Lula, Ciro, Garotinho, Serra ...

Não sei porque os meus quatro leitores do respeitável jornal “O SÃO PAULO”, que tem uma tradição batalhadora, crítica, e que no tempo da ditadura muitas vezes foi censurado, proibido de circular, recolhido por falar a verdade que os militares não queriam ouvir, enviaram-me algumas mensagens via Internet. Hoje, o correio eletrônico é o meio mais atual do anonimato, pelo qual as pessoas se escondem para dizer o que pensam e o que não pensam sem que se saiba quem são. Pois bem, recebi mensagens perguntando sobre a política, os candidatos.

Na medida em que as eleições se aproximam, todo brasileiro se transforma em cabo eleitoral, dá o seu palpite e quer ser ouvido. Não há dúvida de que as nossas casas, através de uma lei injusta e perversa que os políticos adotaram, nos obrigam a fazê-los entrar na nossa família através da propaganda eleitoral, que não serve para nada. E para fugir a esta ditadura branca, quem tem possibilidade, através de programas alternativos, vê outras coisas mais interessantes. Acredito que seus assessores devem se dignar ler “O SÃO PAULO”, afinal é o jornal maior, da maior diocese de São Paulo e a todos os políticos, quer se declare ateu por conveniência, ou religioso de capa, para ganhar os votos dos pobres e pequenos, a opinião da Igreja ou dos grupos religiosos é mais interessante do que se pensa. Normalmente os políticos, não tendo uma atitude religiosa definida, se tornam adeptos de todas as religiões e seitas no tempo eleitoral. Ter uma religião e saber respeitar as outras é uma das atitudes éticas mais importantes de quem se engaja no serviço ao povo.

Há quem pense que religião e política são como diabo e água benta…um longe do outro, e que não se misturam. Na verdade eu não penso assim. Política e religião devem ser irmãs gêmeas de mãos dadas, inseparáveis e dedicadas a se colocar ao serviço mais generoso e desinteressado do povo simples, e de todas as pessoas que buscam a própria dignidade. A religião que não serve para fazer crescer a pessoa humana não serve para nada, não é religião, é simplesmente um meio de exploração e nada mais. A política que não tem a preocupação de resolver à luz do sol, na honestidade e na competência, as necessidades do povo também não serve. É necessário que política e religião se iluminem reciprocamente e se ajudem para que o povo não seja defraudado nos seus legítimos desejos e necessidades.

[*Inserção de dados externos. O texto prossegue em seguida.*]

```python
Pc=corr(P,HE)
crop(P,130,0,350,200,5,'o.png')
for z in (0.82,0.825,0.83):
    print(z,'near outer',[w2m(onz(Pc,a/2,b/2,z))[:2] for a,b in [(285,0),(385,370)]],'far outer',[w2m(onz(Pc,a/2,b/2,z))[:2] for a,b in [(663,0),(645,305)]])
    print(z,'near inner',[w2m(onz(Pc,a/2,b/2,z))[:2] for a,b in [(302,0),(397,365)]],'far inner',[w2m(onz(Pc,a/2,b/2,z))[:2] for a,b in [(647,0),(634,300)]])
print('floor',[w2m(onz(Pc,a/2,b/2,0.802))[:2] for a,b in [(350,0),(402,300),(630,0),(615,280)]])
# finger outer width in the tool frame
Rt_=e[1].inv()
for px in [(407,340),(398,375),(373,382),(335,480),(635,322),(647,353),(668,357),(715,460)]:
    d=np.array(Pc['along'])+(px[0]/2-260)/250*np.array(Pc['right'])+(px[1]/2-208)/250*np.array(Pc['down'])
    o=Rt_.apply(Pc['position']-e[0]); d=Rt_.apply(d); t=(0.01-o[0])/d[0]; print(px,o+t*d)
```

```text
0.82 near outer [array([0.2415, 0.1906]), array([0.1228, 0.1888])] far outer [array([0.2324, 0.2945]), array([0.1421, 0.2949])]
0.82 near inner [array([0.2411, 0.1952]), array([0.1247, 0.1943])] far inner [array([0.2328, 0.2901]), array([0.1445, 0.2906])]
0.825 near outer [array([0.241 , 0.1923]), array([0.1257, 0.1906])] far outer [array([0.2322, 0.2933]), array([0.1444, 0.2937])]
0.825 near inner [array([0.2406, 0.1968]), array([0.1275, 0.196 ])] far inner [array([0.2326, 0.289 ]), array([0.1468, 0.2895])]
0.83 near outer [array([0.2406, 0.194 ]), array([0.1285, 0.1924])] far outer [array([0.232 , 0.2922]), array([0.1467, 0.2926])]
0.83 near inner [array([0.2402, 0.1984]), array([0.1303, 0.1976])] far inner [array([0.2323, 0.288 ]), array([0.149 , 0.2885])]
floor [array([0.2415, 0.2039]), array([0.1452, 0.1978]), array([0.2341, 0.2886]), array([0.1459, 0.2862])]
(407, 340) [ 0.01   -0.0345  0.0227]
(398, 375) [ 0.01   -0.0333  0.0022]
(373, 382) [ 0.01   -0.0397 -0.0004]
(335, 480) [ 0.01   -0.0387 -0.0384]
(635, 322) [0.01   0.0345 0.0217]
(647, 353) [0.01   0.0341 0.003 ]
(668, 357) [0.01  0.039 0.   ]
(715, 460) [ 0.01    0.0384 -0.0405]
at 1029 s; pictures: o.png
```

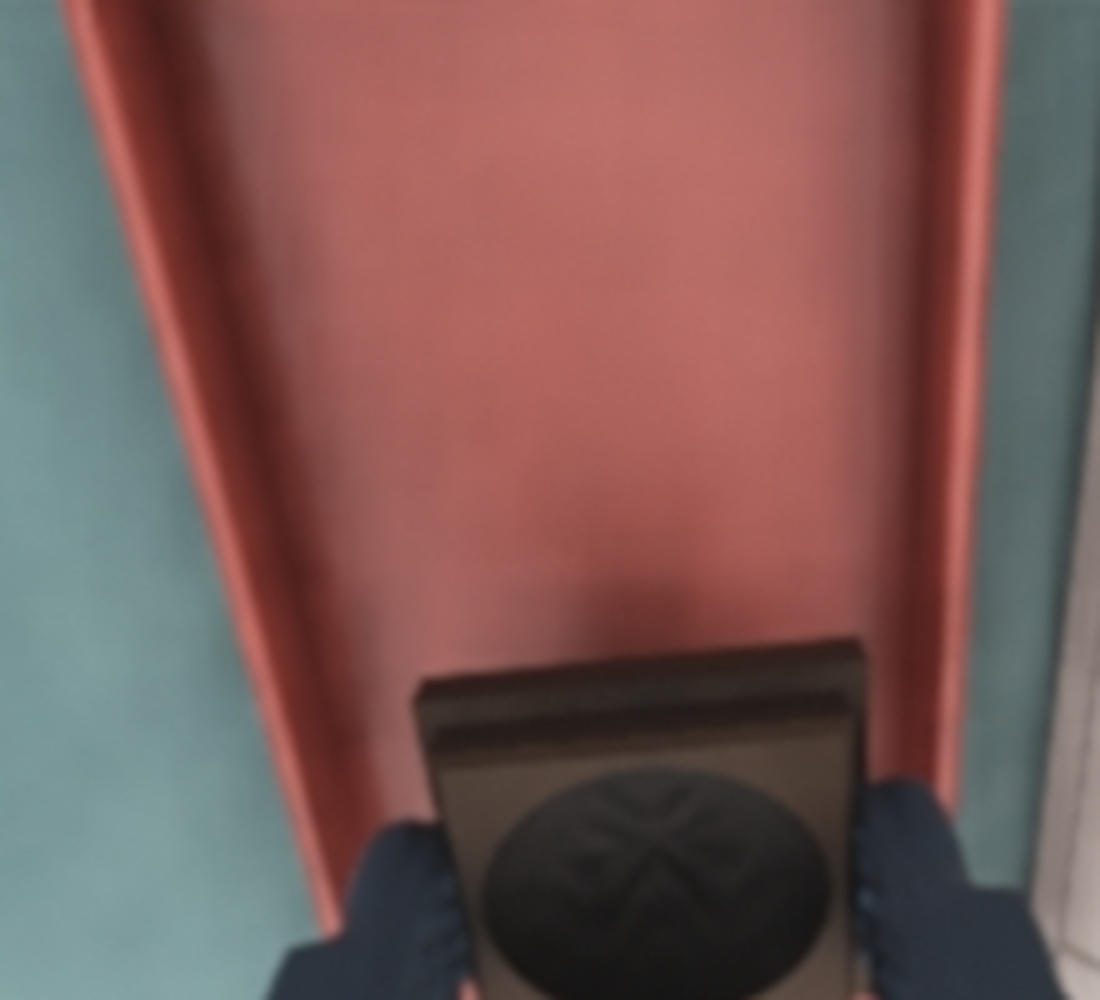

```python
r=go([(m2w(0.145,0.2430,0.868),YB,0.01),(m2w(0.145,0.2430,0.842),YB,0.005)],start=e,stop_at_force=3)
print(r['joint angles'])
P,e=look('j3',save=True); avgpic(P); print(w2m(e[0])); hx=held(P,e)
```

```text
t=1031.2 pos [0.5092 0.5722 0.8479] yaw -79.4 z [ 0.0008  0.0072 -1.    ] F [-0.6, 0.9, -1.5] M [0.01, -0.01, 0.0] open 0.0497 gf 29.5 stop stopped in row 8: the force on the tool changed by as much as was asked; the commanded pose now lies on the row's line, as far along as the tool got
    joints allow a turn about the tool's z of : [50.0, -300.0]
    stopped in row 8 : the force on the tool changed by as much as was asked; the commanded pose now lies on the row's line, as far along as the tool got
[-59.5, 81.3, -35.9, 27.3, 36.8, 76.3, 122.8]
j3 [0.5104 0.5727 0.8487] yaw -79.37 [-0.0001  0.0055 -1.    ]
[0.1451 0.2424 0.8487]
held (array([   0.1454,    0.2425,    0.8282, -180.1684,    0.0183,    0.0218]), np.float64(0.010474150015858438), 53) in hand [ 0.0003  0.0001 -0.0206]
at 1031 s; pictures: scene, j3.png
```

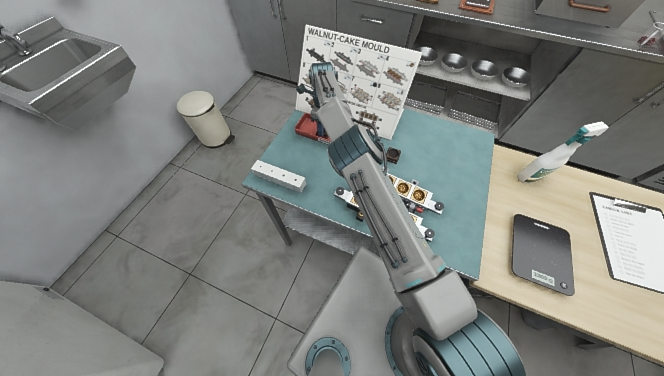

Acredito que vocês, que decidiram se candidatar para ser presidentes da República, o fizeram com uma única intenção: dar um basta a tantas coisas erradas e começar um caminho novo, cheio de esperança, alicerçado sobre a verdade e nada mais. Dar um basta, por exemplo, à fome que assola e mata tantas pessoas no nosso Brasil imenso e rico. A Igreja Católica escreveu um documento que é uma obra de arte e que, sem dúvida, deveria ser livro de bolso presente nas suas viagens. É o número 69 da coleção azul; custa barato, mas é poderoso nas sua idéias. Só a partilha poderá vencer a fome e esta campanha foi lançada na festa do corpo e sangue de Cristo deste ano em todo o Brsil.

É o momento de dizer um basta à violência, não construindo ainda mais cadeias de segurança máxima. A violência se vence dando a cada pessoa uma vida digna, trabalho remunerado, escola, cultura e uma situação de vida onde ninguém se veja obrigado a recorrer a caminhos obscuros para poder sobreviver. Dar um basta à vida de desemprego, onde cresce o número dos que ficam o dia todo à toa na esquina dos barzinhos, matando o desemprego na cachaça e na droga por falta de trabalho. Dar um basta a uma situação de saúde pública que a maioria dos doentes morre com a receita do médico no bolso por não terem dinheiro para comprar remédio.

Acredito que vocês, meus amigos e senhores, escolheram o caminho da política como vocação e por amor ao povo, como eu um dia escolhi ser sacerdote por amor ao Evangelho. O dia em que este amor para com o nosso povo não existir mais, não haverá sentido em ser político e nem em ser sacerdote.

Assim, respondi aos meus quatro leitores e aos quatro candidatos que ficaram: Serra, Garotinho, Ciro e Lula.